3. Whether the Amended Lease Language is Clear and Unambiguous

Landlord contends it cited evidence raising a triable issue as to whether under the lease as amended tenant was obligated to pay landlord rent after August 31, 2006. We agree there were triable issues requiring reversal of summary judgment.

We note that shortly before ruling on tenant’s motion for summary judgment, the trial court denied landlord’s motion for summary adjudication, finding there was a triable issue as to when the lease terminated. Landlord’s motion for summary adjudication was founded in part on the proposition that, even if the lease termination date was disputed, it was undisputed that tenant was obligated under the second and third lease amendments to pay landlord rent after August 31, 2006. The trial court disagreed, concluding there were triable issues as to the termination date of the lease.

Unfortunately, the trial court was persuaded otherwise when ruling on tenant’s subsequent motion for summary judgment, which was founded on the theory that the lease amendments did not change the original lease termination date of August 31, 2006, and therefore tenant was not obligated to pay any rent after that date.
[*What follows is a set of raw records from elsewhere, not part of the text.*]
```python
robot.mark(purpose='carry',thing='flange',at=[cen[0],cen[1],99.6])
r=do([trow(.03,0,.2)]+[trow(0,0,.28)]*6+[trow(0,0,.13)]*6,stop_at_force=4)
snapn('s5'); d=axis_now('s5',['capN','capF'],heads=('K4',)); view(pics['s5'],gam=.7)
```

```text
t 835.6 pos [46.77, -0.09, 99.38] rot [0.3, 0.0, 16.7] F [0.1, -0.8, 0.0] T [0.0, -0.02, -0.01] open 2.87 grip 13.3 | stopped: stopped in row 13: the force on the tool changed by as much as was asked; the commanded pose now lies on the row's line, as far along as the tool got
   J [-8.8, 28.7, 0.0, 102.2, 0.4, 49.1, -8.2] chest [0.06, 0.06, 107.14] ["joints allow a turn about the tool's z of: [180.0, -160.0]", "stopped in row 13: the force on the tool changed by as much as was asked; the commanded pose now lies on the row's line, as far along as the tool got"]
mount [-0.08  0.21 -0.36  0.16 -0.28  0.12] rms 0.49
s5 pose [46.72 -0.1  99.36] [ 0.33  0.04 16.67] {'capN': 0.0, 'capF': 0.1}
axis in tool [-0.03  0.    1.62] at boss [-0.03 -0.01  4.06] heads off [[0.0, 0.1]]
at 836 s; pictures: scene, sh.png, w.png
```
The trial court’s initial inclination was to deny summary judgment on the same grounds it had recently denied landlord’s summary adjudication motion, but was persuaded during oral argument to change its mind and grant summary judgment.

During the hearing on tenant’s motion for summary judgment, the trial court astutely asked tenant’s attorney, “If I were to grant your motion based on the argument in your reply and in your motion and adopt your reasoning and to sustain the objection which you made to the documents that seek to add to or vary the terms of the contract that are offered by the plaintiff, might not an appellate court say something akin to the following: How can the Court say that the language of this contract is clear and explicit without saying the court simply chooses to ignore the language in the second and third amendment that provides for additional lease payments in the case of the second amendment one year beyond the defendant’s claimed expiration date of the lease, and in the case of the second amendment, two years beyond the date of the claimed expiration of the lease[?] [¶] How do you respond to that? Is the court simply to ignore that language and say we’ll take that out and say everything else is clear and explicit?”
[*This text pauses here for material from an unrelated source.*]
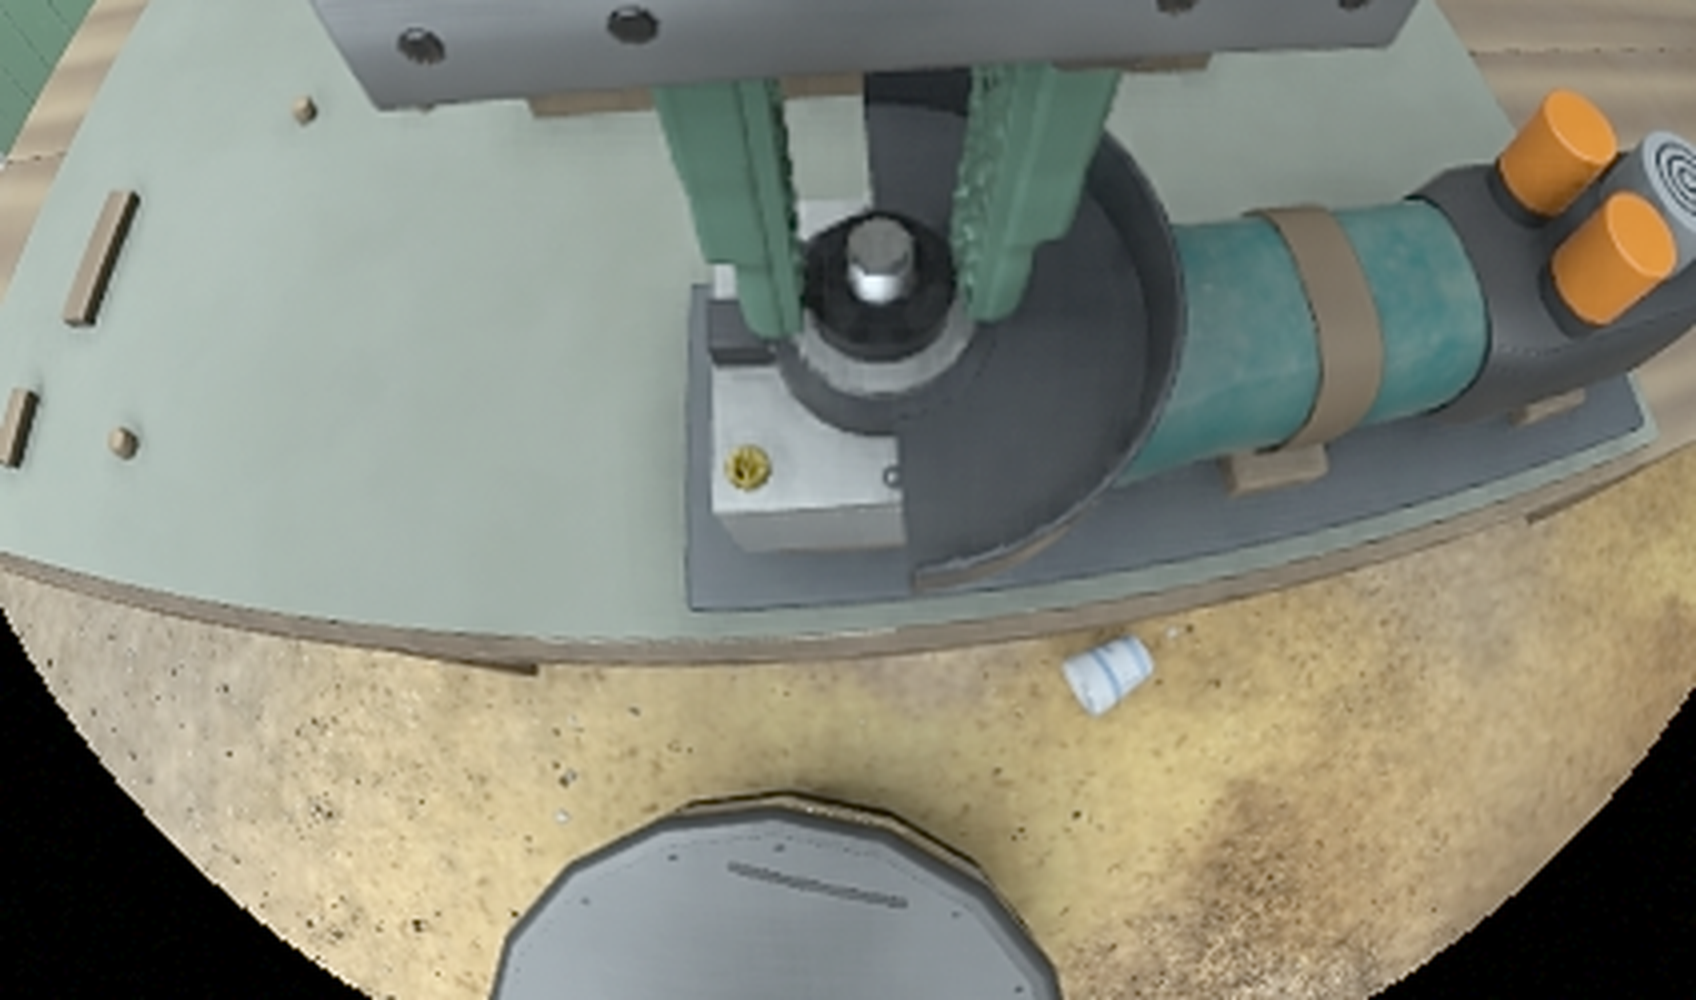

Tenant’s attorney, Jason Gless, responded that “there is a simple explanation for it.” Gless explained that section 4.1 of the lease contained the actual requirement for paying rent and that provision stated that rent was to be paid on the first of each month through the term of the lease. When the lease term expired, there was no longer any obligation to pay rent. Gless acknowledged that the second and third amendments amended section 1.8, which stated the minimum rent to be paid in 2007 and 2008, but there was no mention of amending section 4.1 and tenant never exercised the option to extend the lease beyond August 31, 2006, under the addendum lease extension option provision.

Gless thus asserted that it was clear that the language in section 1.8 concerning rent to be paid in 2007 and 2008 was conditional upon landlord exercising its option to extend the lease, which landlord did not do. Based on this reasoning and the tenant’s similar reasoning in the reply brief, the trial court granted summary judgment and excluded all parol evidence concerning the intent of tenant and Bedford when entering into the lease and lease amendments.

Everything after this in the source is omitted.